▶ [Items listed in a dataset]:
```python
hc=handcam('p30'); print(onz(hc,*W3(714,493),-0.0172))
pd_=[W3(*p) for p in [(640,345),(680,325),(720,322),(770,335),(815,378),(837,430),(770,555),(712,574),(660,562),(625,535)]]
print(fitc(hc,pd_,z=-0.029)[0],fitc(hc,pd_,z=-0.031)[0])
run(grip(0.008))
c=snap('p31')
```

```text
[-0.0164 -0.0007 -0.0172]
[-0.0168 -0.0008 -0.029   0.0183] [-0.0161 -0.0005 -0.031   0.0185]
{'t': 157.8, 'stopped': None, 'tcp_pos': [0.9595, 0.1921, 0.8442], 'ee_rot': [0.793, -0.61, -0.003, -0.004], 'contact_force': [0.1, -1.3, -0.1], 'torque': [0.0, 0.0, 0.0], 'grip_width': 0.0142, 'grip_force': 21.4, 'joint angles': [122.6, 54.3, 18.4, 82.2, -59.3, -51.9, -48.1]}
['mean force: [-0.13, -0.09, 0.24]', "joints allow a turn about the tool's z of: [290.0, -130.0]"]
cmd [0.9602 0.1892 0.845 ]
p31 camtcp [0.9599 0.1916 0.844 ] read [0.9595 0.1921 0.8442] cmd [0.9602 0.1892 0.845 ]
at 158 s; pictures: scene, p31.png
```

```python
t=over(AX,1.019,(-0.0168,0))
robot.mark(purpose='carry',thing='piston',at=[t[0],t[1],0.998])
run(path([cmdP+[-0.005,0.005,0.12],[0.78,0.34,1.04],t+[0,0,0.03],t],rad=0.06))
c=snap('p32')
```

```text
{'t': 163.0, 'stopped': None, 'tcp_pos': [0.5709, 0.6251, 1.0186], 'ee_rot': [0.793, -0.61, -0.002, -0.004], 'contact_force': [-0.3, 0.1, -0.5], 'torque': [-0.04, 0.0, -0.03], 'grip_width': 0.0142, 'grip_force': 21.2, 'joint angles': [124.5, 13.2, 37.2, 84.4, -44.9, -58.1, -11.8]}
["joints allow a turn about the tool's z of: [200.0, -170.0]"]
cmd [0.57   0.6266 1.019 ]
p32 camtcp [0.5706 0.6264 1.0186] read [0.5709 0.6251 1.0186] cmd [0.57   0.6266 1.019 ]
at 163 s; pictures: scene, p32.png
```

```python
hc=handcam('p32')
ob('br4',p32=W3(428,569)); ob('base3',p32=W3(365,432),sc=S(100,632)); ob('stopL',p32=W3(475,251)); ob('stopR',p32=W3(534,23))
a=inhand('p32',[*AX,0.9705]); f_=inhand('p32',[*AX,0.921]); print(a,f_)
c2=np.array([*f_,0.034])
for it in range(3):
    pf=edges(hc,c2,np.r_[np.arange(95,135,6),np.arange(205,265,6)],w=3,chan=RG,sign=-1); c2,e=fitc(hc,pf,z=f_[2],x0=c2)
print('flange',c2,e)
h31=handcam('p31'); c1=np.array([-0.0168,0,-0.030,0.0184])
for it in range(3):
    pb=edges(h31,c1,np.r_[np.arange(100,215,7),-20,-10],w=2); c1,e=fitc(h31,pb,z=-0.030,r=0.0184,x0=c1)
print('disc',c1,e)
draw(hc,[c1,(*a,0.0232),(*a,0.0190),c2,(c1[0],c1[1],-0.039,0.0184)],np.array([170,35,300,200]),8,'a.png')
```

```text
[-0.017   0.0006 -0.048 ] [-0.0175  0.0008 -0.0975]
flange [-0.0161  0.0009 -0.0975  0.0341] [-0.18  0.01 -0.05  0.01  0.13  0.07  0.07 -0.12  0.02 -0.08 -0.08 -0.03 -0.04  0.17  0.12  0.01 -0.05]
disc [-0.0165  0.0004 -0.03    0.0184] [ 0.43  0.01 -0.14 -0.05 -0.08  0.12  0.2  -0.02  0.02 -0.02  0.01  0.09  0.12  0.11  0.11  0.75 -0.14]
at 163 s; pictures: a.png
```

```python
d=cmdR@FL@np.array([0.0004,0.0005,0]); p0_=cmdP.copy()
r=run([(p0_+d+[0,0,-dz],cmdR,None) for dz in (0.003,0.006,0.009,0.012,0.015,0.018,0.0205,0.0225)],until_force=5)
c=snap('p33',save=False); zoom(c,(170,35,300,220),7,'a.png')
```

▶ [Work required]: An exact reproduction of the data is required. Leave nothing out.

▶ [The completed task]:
```python
hc=handcam('p30'); print(onz(hc,*W3(714,493),-0.0172))
pd_=[W3(*p) for p in [(640,345),(680,325),(720,322),(770,335),(815,378),(837,430),(770,555),(712,574),(660,562),(625,535)]]
print(fitc(hc,pd_,z=-0.029)[0],fitc(hc,pd_,z=-0.031)[0])
run(grip(0.008))
c=snap('p31')
```

```text
[-0.0164 -0.0007 -0.0172]
[-0.0168 -0.0008 -0.029   0.0183] [-0.0161 -0.0005 -0.031   0.0185]
{'t': 157.8, 'stopped': None, 'tcp_pos': [0.9595, 0.1921, 0.8442], 'ee_rot': [0.793, -0.61, -0.003, -0.004], 'contact_force': [0.1, -1.3, -0.1], 'torque': [0.0, 0.0, 0.0], 'grip_width': 0.0142, 'grip_force': 21.4, 'joint angles': [122.6, 54.3, 18.4, 82.2, -59.3, -51.9, -48.1]}
['mean force: [-0.13, -0.09, 0.24]', "joints allow a turn about the tool's z of: [290.0, -130.0]"]
cmd [0.9602 0.1892 0.845 ]
p31 camtcp [0.9599 0.1916 0.844 ] read [0.9595 0.1921 0.8442] cmd [0.9602 0.1892 0.845 ]
at 158 s; pictures: scene, p31.png
```

```python
t=over(AX,1.019,(-0.0168,0))
robot.mark(purpose='carry',thing='piston',at=[t[0],t[1],0.998])
run(path([cmdP+[-0.005,0.005,0.12],[0.78,0.34,1.04],t+[0,0,0.03],t],rad=0.06))
c=snap('p32')
```

```text
{'t': 163.0, 'stopped': None, 'tcp_pos': [0.5709, 0.6251, 1.0186], 'ee_rot': [0.793, -0.61, -0.002, -0.004], 'contact_force': [-0.3, 0.1, -0.5], 'torque': [-0.04, 0.0, -0.03], 'grip_width': 0.0142, 'grip_force': 21.2, 'joint angles': [124.5, 13.2, 37.2, 84.4, -44.9, -58.1, -11.8]}
["joints allow a turn about the tool's z of: [200.0, -170.0]"]
cmd [0.57   0.6266 1.019 ]
p32 camtcp [0.5706 0.6264 1.0186] read [0.5709 0.6251 1.0186] cmd [0.57   0.6266 1.019 ]
at 163 s; pictures: scene, p32.png
```

```python
hc=handcam('p32')
ob('br4',p32=W3(428,569)); ob('base3',p32=W3(365,432),sc=S(100,632)); ob('stopL',p32=W3(475,251)); ob('stopR',p32=W3(534,23))
a=inhand('p32',[*AX,0.9705]); f_=inhand('p32',[*AX,0.921]); print(a,f_)
c2=np.array([*f_,0.034])
for it in range(3):
    pf=edges(hc,c2,np.r_[np.arange(95,135,6),np.arange(205,265,6)],w=3,chan=RG,sign=-1); c2,e=fitc(hc,pf,z=f_[2],x0=c2)
print('flange',c2,e)
h31=handcam('p31'); c1=np.array([-0.0168,0,-0.030,0.0184])
for it in range(3):
    pb=edges(h31,c1,np.r_[np.arange(100,215,7),-20,-10],w=2); c1,e=fitc(h31,pb,z=-0.030,r=0.0184,x0=c1)
print('disc',c1,e)
draw(hc,[c1,(*a,0.0232),(*a,0.0190),c2,(c1[0],c1[1],-0.039,0.0184)],np.array([170,35,300,200]),8,'a.png')
```

```text
[-0.017   0.0006 -0.048 ] [-0.0175  0.0008 -0.0975]
flange [-0.0161  0.0009 -0.0975  0.0341] [-0.18  0.01 -0.05  0.01  0.13  0.07  0.07 -0.12  0.02 -0.08 -0.08 -0.03 -0.04  0.17  0.12  0.01 -0.05]
disc [-0.0165  0.0004 -0.03    0.0184] [ 0.43  0.01 -0.14 -0.05 -0.08  0.12  0.2  -0.02  0.02 -0.02  0.01  0.09  0.12  0.11  0.11  0.75 -0.14]
at 163 s; pictures: a.png
```

```python
d=cmdR@FL@np.array([0.0004,0.0005,0]); p0_=cmdP.copy()
r=run([(p0_+d+[0,0,-dz],cmdR,None) for dz in (0.003,0.006,0.009,0.012,0.015,0.018,0.0205,0.0225)],until_force=5)
c=snap('p33',save=False); zoom(c,(170,35,300,220),7,'a.png')
```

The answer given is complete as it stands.